Basil's stem turn woody

Why Does Basil’s Stem Turn Woody?

Basil is a beloved herb for many. Many basil lovers grow it on their own. It’s also a successful crop for hydroponic and indoor gardeners. Yet, almost everyone encounters one problem. Basil’s stems turn woody at around 4-6 months.

Should you be worried if your basil’s stems turn woody? Can you revive woody basil? Can you prevent or delay this? Is this a problem for hydroponic basil, too? These are the focus of this post.

Why do basil stems turn woody, and should you worry?

You and many others grow basil for its tender leaves. The young leaves are flavourful and very aromatic. Yet plants that grow in their natural habitat have different plants. Basil’s stems turning woody is the plant’s natural process. There’s nothing wrong with the plant, but it can be undesirable for our use in the kitchen.

Basil is an annual plant. This means it’s grown for a single year, and the following year, you replant. This doesn’t mean basil dies after one year. Some have grown the same basil plant for several years. Yet, the basil plant produces excellent quality leaves in about six months.

Most basil varieties start to bloom after 4 or 6 months. If the flower buds are left to bloom, the plant will mature. This means its leaves become thicker and taste bitter. Also, its stems turn woody. You may also notice some areal roots in the woody basil plant.

basil flower
Basils mature when they bloom.

We outlined some prevention techniques, but you can’t avoid the plant’s desire to mature. In their natural settings, producing seeds is the plant’s best bet to reproduce unless another animal chews it and drops it elsewhere. It doesn’t know you have control over its reproducibility.

How do you delay woody stems in basil?

Harvest! Yes, just cut the stems.

Different basil varieties flower at different times. Blooming starts around 4-6 months when their stems turn woody. When they bloom, flower buds appear at the tip of every stem. But if you keep harvesting or pruning your basil plant, there won’t be any flower buds. Thus, no flowering, woody stems, or bitter-tasting basil leaves will exist.

woody basil stems

You can harvest basil once they have the second set of true leaves. All you need to do is to keep the first set of true leaves and cut the stem about one-third of an inch above the first true leaves. New stems will start to grow near the remaining leaves.

This way, the basil plants can stay young for a prolonged period.

Imagine the basil plant is growing in a forest. When it can’t flower, it needs to attract herbivorous animals. Basil’s technique is to do this by using aromatic and flavourful leaves. This is what happens when you regularly prune basil plants.

Yet, you can’t go against the plant’s natural desires. Even with pruning, the plant will eventually turn woody. And you need different techniques to handle this situation.

Related: How To Prune Basil For A Flavorful, Bushy Plant Forever

What do you do if the basil plant’s stems turn woody anyway?

It’s a matter of time. Regular pruning can delay the plant’s maturation. But you can’t prevent it. Once they’ve matured, the best thing to do would be to abundant the plant. Yes, it’s time to throw it.

But wait.

You can reproduce basil for the next season if the mature plant is healthy and shows no infection.

Related: Hydroponic Basil Pests and Diseases

Propagating basil from cuttings

If your basil plant has already bloomed, you can save the seeds to propagate later. But you know that basil can also be grown from cuttings. Make sure to cut all the young stems from the mature plant and put them in a jar of water.
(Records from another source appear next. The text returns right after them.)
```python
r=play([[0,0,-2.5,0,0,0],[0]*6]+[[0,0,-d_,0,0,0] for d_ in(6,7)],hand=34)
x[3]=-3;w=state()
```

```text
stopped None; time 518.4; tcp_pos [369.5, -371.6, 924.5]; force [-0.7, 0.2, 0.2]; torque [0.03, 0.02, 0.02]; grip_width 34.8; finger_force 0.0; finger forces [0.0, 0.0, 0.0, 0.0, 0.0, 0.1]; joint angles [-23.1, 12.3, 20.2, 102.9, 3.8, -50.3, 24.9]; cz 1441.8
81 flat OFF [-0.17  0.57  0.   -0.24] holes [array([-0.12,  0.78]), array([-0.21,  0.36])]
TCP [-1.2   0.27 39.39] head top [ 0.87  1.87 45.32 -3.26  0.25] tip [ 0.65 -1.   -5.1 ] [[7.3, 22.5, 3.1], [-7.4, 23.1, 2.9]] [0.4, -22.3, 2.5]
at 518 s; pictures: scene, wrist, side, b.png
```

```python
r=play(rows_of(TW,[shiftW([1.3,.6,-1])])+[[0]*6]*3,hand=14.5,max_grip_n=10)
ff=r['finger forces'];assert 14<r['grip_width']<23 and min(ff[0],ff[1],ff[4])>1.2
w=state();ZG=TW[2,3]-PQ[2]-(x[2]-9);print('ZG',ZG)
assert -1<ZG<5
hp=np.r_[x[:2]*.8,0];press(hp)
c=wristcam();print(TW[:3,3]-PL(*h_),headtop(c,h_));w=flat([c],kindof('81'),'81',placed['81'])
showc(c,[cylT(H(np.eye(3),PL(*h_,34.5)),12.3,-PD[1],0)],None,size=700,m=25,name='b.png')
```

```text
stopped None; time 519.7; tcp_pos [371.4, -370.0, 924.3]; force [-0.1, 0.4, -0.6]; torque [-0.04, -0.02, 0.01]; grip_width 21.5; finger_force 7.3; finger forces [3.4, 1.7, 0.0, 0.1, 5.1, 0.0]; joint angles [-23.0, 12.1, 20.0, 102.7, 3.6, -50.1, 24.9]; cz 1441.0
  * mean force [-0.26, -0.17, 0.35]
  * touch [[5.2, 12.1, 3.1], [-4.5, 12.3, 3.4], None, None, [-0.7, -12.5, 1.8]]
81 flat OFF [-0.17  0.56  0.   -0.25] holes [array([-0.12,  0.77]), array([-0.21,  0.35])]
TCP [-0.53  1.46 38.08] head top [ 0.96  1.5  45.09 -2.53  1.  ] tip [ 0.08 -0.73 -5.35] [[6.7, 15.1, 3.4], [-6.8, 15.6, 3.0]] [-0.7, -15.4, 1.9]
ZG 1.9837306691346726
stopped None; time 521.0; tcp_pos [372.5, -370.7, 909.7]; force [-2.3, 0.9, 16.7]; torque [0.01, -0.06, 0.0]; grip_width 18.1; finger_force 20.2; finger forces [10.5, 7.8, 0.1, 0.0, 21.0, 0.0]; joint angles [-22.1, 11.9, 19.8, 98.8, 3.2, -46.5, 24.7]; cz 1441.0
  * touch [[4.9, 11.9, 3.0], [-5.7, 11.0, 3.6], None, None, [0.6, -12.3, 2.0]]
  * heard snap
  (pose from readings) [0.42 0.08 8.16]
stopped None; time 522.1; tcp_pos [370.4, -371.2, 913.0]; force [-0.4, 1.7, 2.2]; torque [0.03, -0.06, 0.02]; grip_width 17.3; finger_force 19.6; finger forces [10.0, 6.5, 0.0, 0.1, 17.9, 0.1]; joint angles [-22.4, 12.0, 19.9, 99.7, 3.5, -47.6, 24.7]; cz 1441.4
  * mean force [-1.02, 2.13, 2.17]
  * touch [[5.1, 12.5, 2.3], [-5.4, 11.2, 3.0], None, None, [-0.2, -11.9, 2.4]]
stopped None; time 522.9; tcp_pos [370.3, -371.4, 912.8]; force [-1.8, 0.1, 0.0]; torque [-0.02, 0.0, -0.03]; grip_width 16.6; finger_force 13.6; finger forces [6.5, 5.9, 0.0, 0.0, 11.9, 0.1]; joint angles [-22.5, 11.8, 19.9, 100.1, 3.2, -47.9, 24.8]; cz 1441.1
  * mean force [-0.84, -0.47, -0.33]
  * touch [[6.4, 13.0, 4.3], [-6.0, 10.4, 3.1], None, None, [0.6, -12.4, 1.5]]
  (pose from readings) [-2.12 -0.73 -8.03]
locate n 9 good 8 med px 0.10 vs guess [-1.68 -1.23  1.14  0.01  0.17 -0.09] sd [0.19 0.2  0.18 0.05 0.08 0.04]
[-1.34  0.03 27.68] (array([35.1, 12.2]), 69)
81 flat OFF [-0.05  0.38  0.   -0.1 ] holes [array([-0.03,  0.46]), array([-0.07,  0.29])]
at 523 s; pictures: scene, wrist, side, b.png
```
You’ll see the cuttings grow roots in two weeks. Then, transplant it to your hydroponic system or pot.

Related: How to propagate basil from cuttings

How do you grow basil all year round, avoiding woody stems?

To have basil all year, you should have plants with different maturity levels—plant basil at about two-month intervals. You can have about three or four plants. When the first one starts to bloom, throw it away and plant its young cutting. This cutting would produce leaves in two months. The cycle will continue to produce basil leaves all year round.

Yet, your country’s seasonal variation should support this. Most equatorial countries do have this benefit. But if your summer temperature is drastically different than the winter temperature, growing basil all year round is very challenging. Otherwise, it would be best to grow them in a controlled environment, like a grow tent or a greenhouse.

If you grow basil in hydroponics, use a system that supports successive planting. Systems like NFT, flood and drain, DWC, and drip support successive planting. Yet, if you’re growing basil using the Kratky method, you can’t have two basil plants at different maturity levels in the same system. If you do, the more mature plant with well-grown roots will drink more water, and the young ones will be unable to reach the nutrients.

Even in systems like NFT, you should leave enough space for the young basil plants. Basil loves the sun, and if the young plants are covered by the leaves of the more mature ones, their growth will be stalled.

Soil-based gardeners should also avoid planting young basil seedlings too close to mature ones. So, don’t have successive plants in the same pot.


Basil loses its flavor with time. One notable sign of a plant’s maturity is flowering. The other is woody stems.

In this post, we’ve discussed how to prevent the plant from reaching maturity and what to do if it does. The planting cycle suggested here would help you grow basil leaves all year round.